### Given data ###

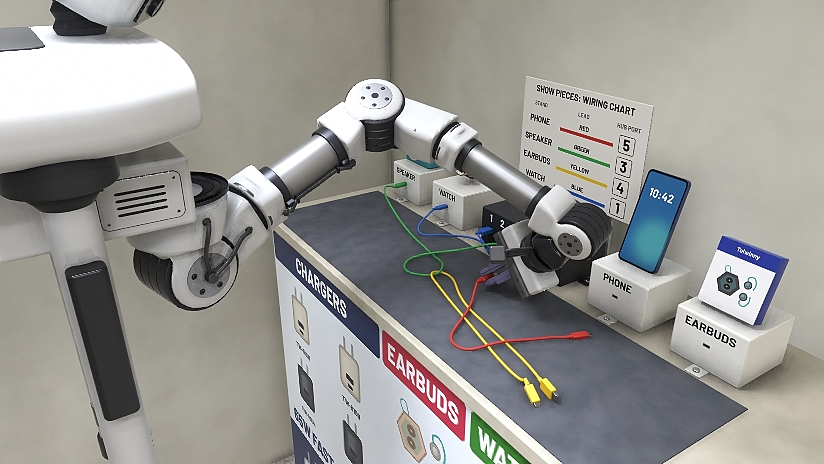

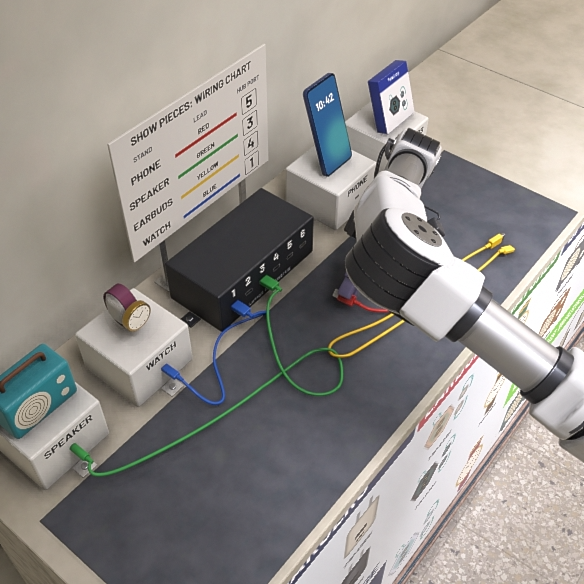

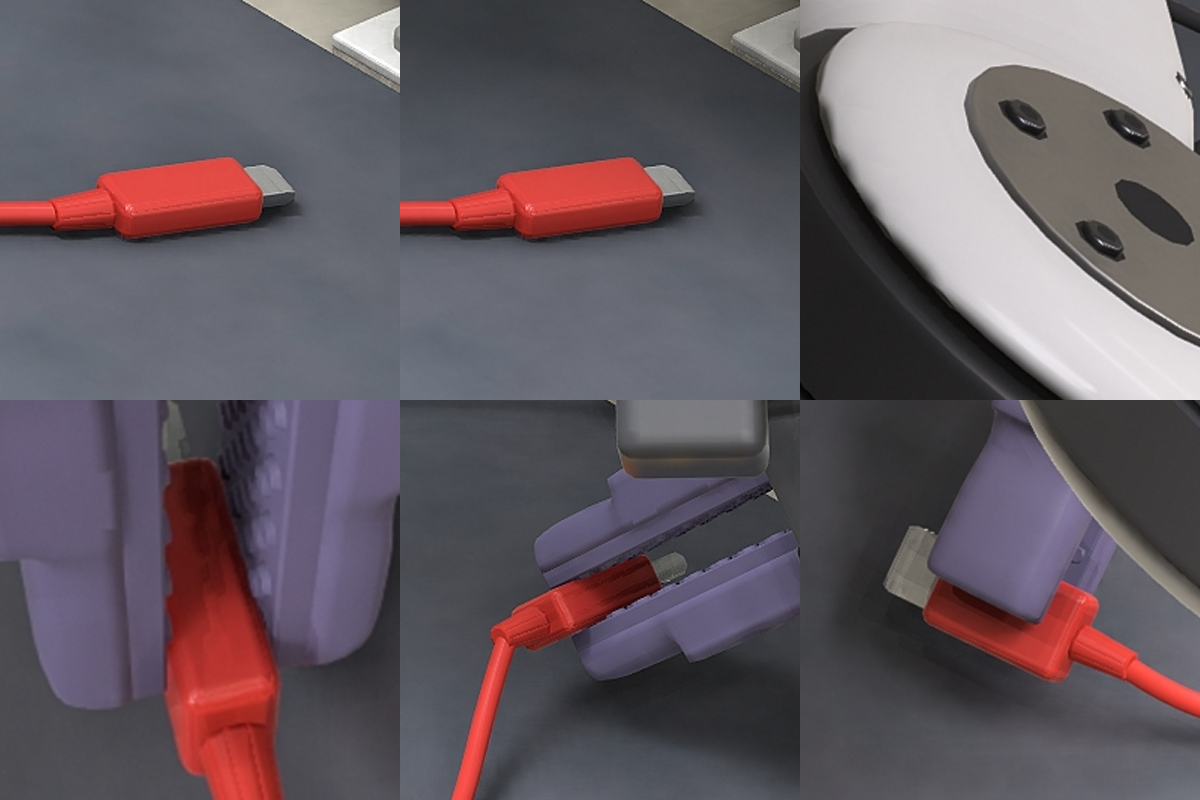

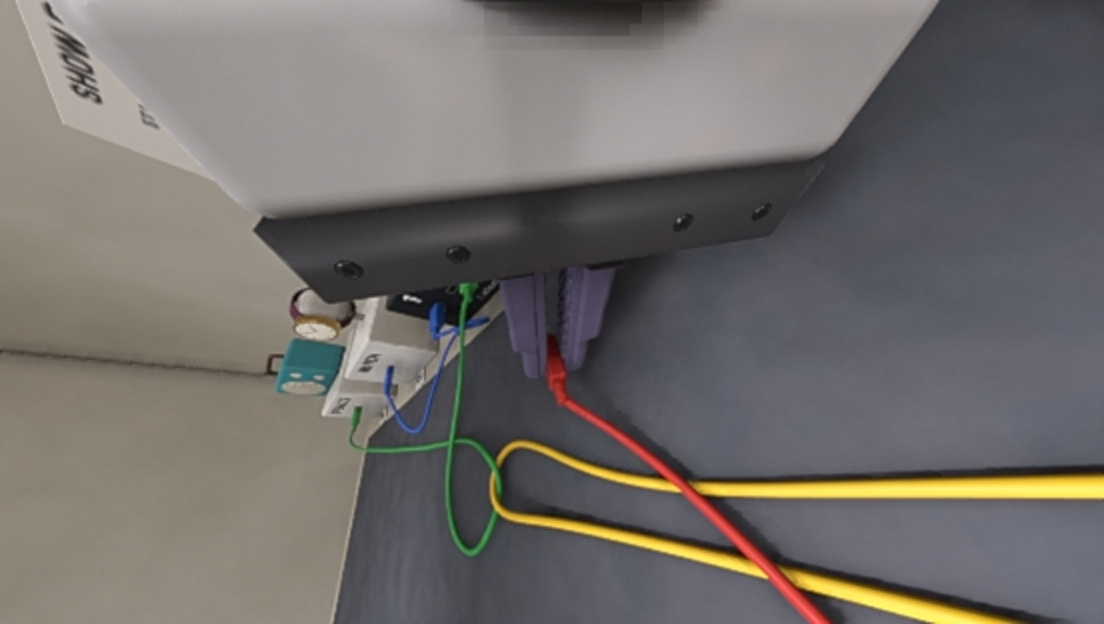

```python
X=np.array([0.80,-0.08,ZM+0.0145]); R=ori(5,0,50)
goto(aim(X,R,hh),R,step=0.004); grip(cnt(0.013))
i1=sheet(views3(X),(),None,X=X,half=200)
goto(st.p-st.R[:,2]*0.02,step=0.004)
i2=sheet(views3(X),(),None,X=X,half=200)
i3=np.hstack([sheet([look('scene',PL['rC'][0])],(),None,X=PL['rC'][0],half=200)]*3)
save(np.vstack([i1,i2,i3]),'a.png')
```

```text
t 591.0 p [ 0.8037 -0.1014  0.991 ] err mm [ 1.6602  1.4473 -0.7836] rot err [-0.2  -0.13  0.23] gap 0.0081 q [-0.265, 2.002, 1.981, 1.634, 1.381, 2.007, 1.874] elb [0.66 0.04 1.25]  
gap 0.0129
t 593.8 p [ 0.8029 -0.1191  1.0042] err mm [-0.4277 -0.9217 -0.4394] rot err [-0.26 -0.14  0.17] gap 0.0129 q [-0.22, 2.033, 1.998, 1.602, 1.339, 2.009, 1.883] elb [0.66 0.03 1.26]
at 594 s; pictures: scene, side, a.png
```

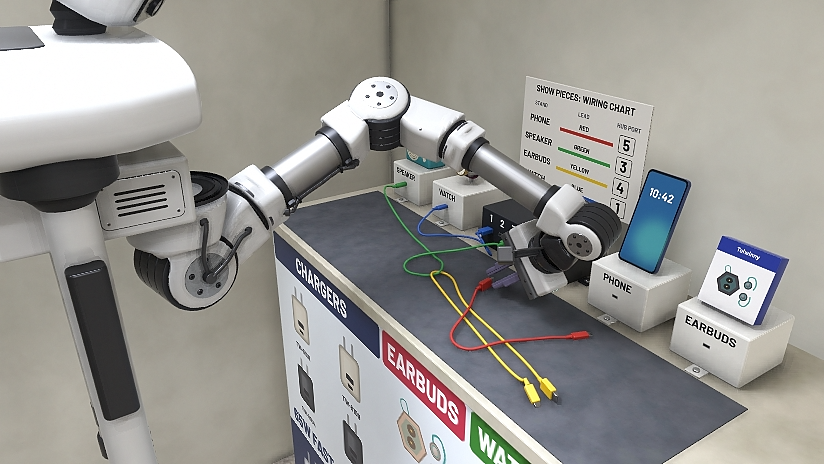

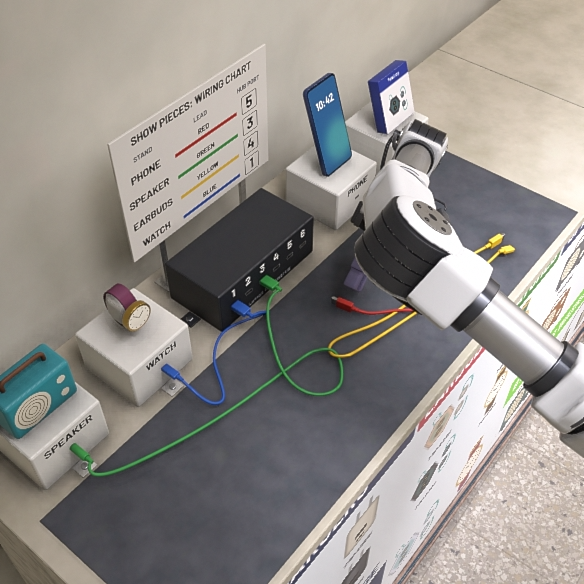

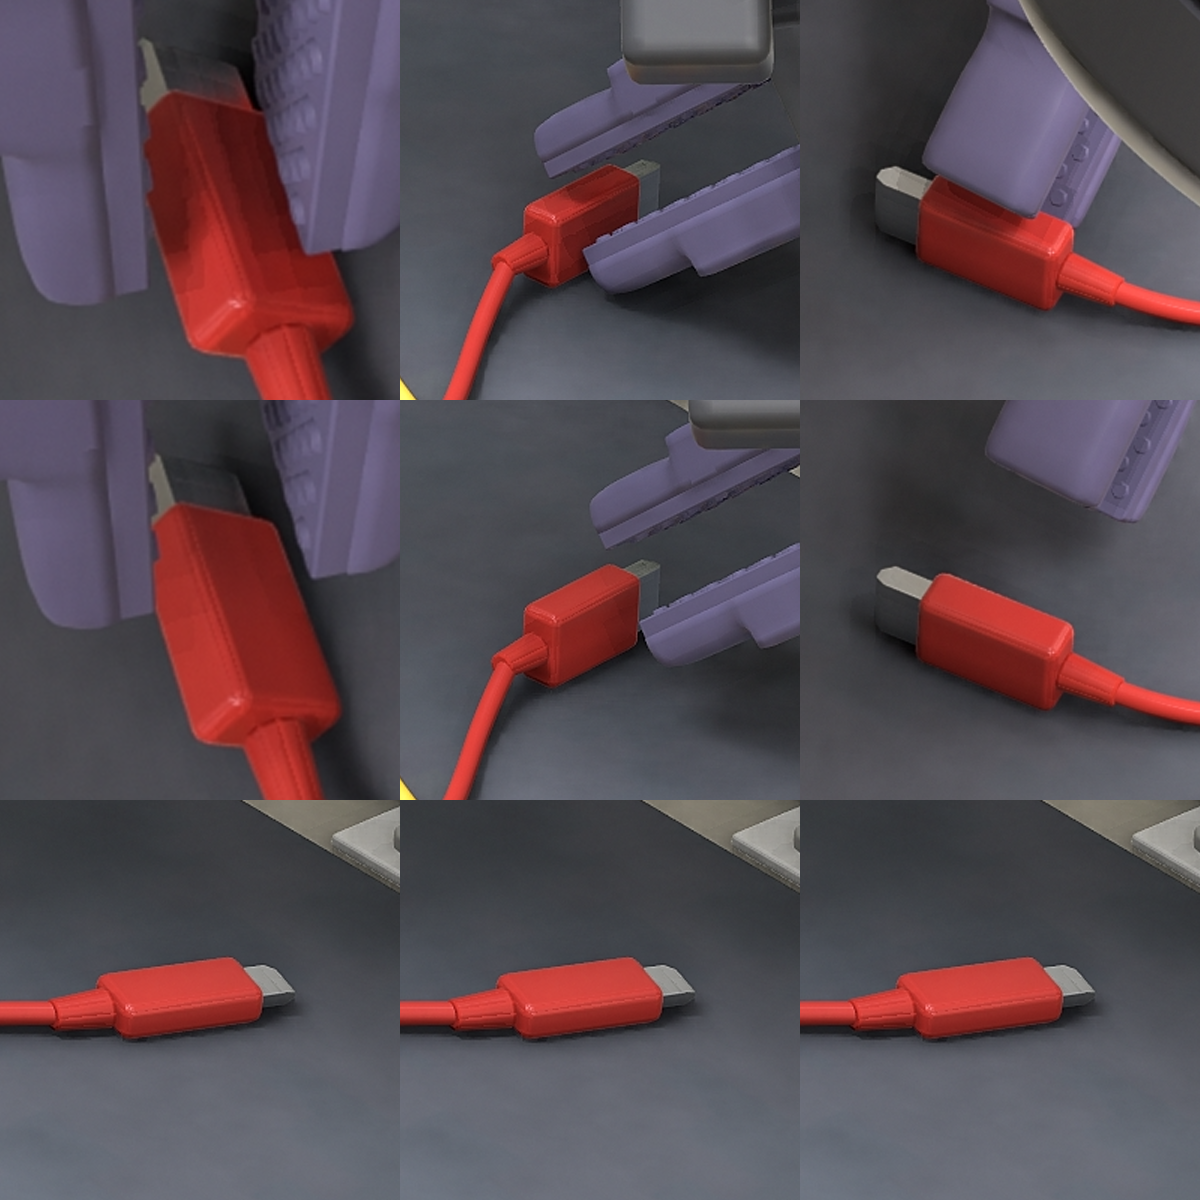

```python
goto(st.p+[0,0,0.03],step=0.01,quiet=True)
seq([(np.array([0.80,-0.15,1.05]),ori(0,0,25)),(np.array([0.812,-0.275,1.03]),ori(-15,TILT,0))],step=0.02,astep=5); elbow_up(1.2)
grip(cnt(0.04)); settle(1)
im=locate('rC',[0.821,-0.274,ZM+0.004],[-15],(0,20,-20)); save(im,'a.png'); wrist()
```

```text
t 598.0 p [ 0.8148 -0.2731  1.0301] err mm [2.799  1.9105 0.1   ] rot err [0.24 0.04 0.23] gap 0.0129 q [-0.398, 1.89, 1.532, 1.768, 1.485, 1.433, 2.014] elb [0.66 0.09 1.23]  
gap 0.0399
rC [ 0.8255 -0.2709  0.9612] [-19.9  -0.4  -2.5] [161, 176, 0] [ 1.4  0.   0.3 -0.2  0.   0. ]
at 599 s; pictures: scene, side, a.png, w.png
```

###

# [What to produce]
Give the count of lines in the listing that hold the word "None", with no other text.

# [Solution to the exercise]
3